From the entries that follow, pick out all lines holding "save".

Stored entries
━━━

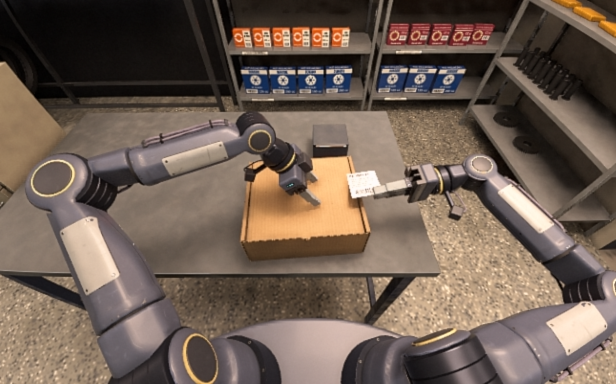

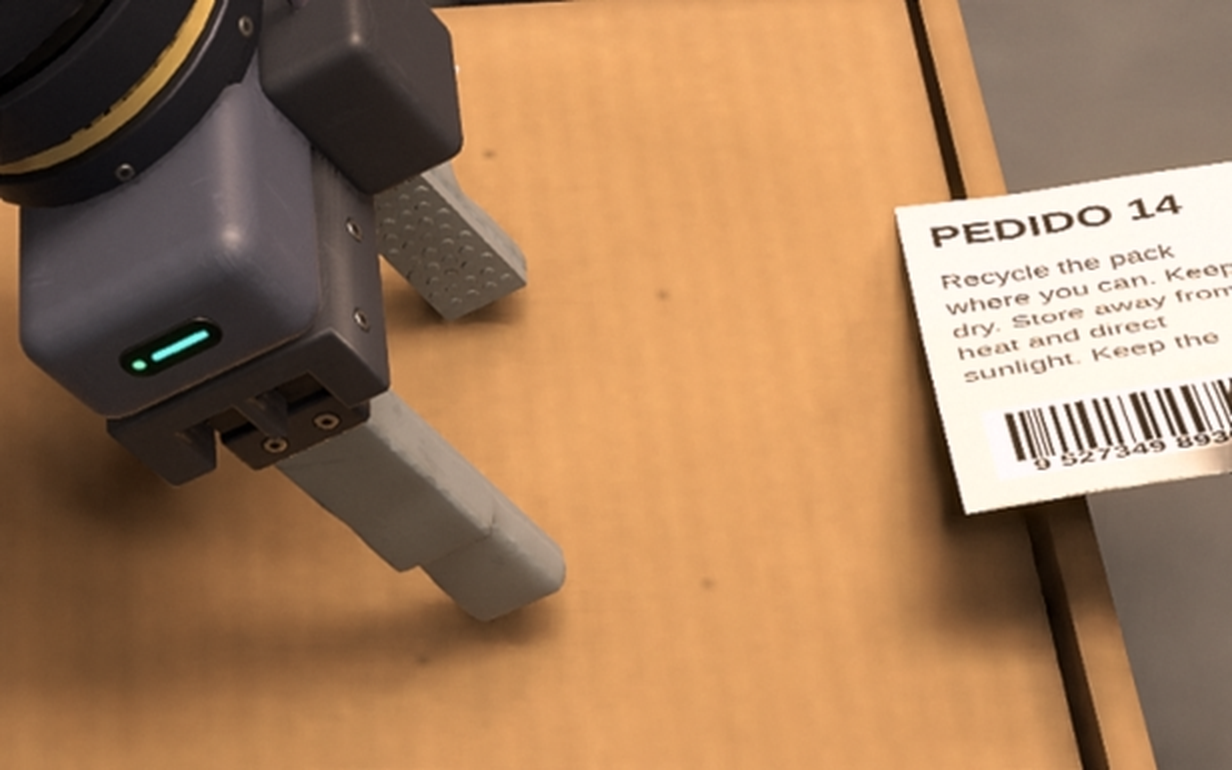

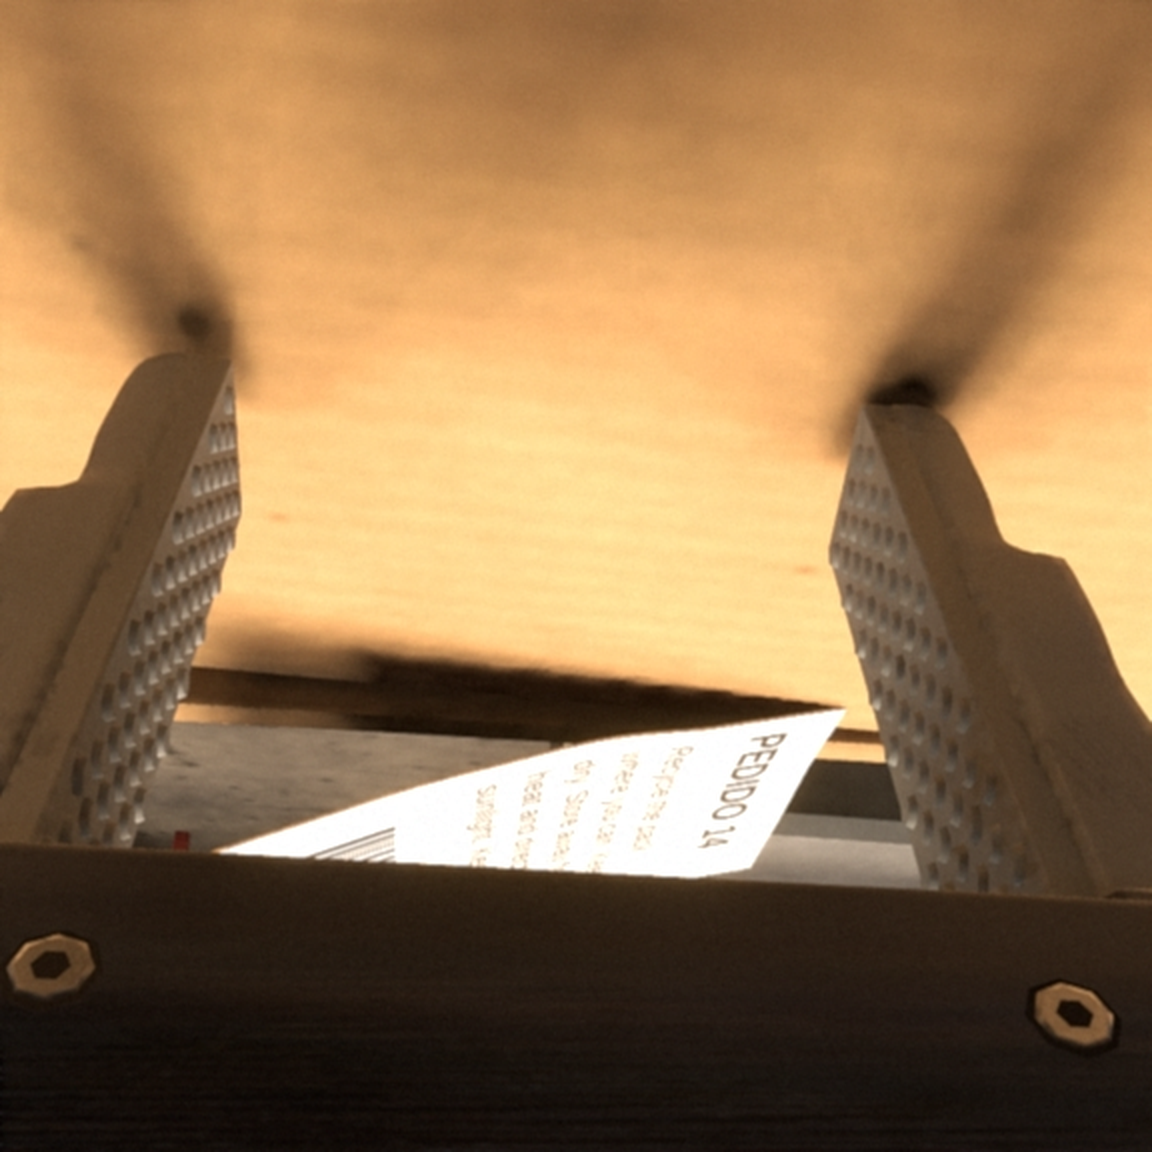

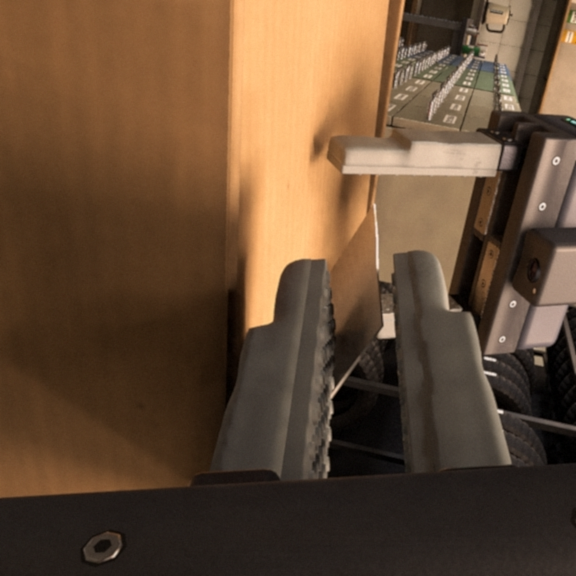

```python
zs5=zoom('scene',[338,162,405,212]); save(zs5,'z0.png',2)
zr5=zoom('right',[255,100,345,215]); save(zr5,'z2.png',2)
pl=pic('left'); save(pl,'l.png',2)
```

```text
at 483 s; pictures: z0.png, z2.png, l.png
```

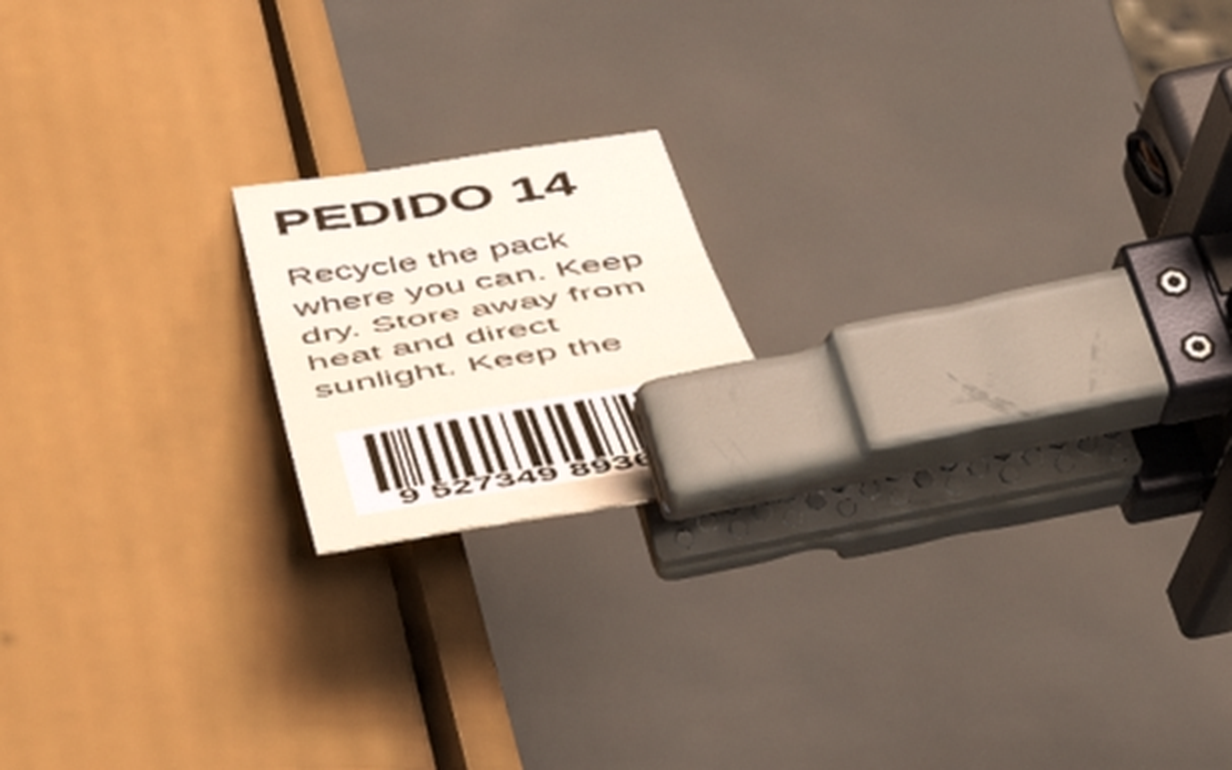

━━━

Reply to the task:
zs5=zoom('scene',[338,162,405,212]); save(zs5,'z0.png',2)
zr5=zoom('right',[255,100,345,215]); save(zr5,'z2.png',2)
pl=pic('left'); save(pl,'l.png',2)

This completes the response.